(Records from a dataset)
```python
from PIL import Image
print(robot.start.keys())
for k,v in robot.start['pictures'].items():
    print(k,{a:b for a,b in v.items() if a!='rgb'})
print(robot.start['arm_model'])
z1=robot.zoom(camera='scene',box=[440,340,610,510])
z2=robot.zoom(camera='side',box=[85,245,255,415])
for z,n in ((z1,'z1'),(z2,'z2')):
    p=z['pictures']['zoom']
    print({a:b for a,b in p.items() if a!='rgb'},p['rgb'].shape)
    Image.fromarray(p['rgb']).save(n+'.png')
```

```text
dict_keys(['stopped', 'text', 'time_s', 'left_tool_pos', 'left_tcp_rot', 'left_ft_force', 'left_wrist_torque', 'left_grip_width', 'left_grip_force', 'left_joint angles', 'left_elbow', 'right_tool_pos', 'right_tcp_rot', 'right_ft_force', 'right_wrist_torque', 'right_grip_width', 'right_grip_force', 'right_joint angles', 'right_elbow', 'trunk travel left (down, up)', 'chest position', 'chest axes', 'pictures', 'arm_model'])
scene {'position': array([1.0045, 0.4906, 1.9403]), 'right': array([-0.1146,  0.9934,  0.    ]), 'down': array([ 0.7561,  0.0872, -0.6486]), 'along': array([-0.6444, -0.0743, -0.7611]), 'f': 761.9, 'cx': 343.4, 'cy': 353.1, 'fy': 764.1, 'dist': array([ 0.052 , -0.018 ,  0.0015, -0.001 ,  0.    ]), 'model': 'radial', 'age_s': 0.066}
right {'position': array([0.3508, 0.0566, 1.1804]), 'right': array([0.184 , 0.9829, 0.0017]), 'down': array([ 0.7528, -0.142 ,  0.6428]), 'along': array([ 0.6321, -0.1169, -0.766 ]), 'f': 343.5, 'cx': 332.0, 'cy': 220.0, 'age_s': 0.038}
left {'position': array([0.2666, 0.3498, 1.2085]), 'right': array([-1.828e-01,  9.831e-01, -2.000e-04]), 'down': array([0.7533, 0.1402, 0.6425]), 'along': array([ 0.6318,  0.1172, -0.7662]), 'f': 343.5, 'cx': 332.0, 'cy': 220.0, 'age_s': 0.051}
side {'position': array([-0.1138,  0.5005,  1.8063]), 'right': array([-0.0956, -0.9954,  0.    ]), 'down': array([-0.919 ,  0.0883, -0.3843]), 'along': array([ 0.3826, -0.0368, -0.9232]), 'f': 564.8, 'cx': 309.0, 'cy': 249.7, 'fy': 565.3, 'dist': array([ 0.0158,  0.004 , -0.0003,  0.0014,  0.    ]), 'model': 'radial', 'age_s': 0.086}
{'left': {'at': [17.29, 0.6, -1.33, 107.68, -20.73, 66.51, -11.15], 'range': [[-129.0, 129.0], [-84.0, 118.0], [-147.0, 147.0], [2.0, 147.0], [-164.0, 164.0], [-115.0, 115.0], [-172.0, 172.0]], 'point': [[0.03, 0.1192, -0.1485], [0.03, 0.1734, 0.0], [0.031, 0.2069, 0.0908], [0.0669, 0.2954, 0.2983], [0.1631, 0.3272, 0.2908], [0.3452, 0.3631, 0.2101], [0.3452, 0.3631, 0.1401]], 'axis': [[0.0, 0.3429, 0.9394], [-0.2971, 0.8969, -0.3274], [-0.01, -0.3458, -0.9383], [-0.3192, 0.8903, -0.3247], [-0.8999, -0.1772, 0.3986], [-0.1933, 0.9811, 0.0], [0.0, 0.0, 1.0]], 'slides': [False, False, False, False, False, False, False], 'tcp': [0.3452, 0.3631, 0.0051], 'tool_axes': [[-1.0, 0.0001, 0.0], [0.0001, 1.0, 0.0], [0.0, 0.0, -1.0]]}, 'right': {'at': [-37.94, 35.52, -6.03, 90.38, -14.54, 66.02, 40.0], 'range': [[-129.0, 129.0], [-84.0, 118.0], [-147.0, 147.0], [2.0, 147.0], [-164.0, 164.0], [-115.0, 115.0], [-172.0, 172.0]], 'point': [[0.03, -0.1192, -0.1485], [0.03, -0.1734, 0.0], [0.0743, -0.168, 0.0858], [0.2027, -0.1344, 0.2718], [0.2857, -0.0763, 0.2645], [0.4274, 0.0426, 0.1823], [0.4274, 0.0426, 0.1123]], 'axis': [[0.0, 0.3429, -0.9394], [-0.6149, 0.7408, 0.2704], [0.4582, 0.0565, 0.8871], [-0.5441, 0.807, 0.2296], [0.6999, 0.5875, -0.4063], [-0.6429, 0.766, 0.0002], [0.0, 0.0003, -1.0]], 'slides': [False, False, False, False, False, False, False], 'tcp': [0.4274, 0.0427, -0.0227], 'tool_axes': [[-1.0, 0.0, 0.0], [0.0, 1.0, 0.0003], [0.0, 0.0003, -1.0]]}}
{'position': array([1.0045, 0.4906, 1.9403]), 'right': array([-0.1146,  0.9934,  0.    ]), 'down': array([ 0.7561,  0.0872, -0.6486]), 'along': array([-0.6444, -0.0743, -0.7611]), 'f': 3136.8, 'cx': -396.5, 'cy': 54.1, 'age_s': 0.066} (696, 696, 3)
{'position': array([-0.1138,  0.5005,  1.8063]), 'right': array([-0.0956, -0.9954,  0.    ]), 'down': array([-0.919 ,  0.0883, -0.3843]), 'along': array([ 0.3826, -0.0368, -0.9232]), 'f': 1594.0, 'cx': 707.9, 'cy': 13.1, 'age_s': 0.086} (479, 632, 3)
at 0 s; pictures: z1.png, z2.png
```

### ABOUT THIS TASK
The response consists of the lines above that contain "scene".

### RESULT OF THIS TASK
z1=robot.zoom(camera='scene',box=[440,340,610,510])
scene {'position': array([1.0045, 0.4906, 1.9403]), 'right': array([-0.1146,  0.9934,  0.    ]), 'down': array([ 0.7561,  0.0872, -0.6486]), 'along': array([-0.6444, -0.0743, -0.7611]), 'f': 761.9, 'cx': 343.4, 'cy': 353.1, 'fy': 764.1, 'dist': array([ 0.052 , -0.018 ,  0.0015, -0.001 ,  0.    ]), 'model': 'radial', 'age_s': 0.066}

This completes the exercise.